Rudy Owens, bathed in alpenglow, during a morning run in Helsinki, Finland (February 2024)

I am an author and photographer who has been telling stories with images for decades. I first published my Rudyfoto.com website in the 1990s. In the fall 2019, I re-launched this site, including new photo projects I have been working on the past half-decade. My site is dedicated to telling stories with pictures and showing how I see the world.

I have a professional background in journalism, communications, public health, and international relations. I earned an MA journalism in UNC-CH and an MPH from the University of Washington. My photographic influences include the great documentary photographers of the Farm Security Administration who told the story of the Depression and recovery, Sebastião Salgado, and Bernd and Hilla Becher, among others.

Like Salgado, I view photography as an ideological expression, and it reflects who I am and what I believe. “Photography is not objective,” said the great Brazilian photographer, Salgado. “It is deeply subjective—my photography is consistent ideologically and ethically with the person I am.”

My photographs have been shown in solo shows in Seattle, Portland, and Anchorage, on topics ranging from the legacy of Nazi Germany’s human rights abuses, contemporary Greenland, community gardening projects in Seattle, and street photography spanning travel on five continents.
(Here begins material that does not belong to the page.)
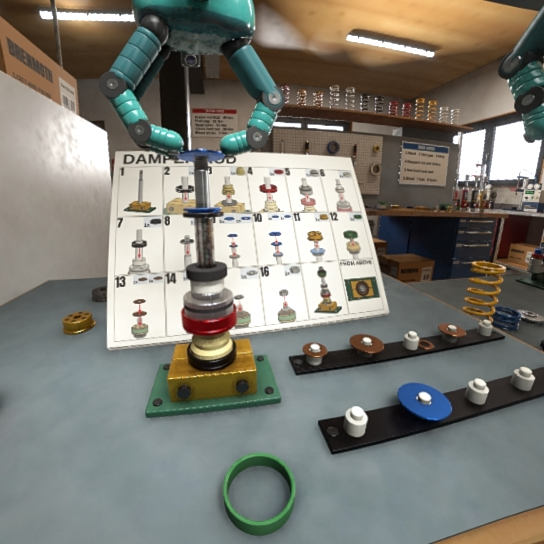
My photographs also have been published in the New York Times, by publishing houses such as McGraw-Hill, in publications such as the Wilson Quarterly, and at non-profit facilities ranging from the Falstad Memorial and Human Rights Centre for Human Rights in Norway to the Yukon Beringia Interpretive Centre in Whitehorse, Canada. My photographs also have been used for book cover illustrations, including a profile of human rights offenses in Rwanda.

I also maintain a semi-active photo blog that combines my passions of storytelling and telling stories with pictures.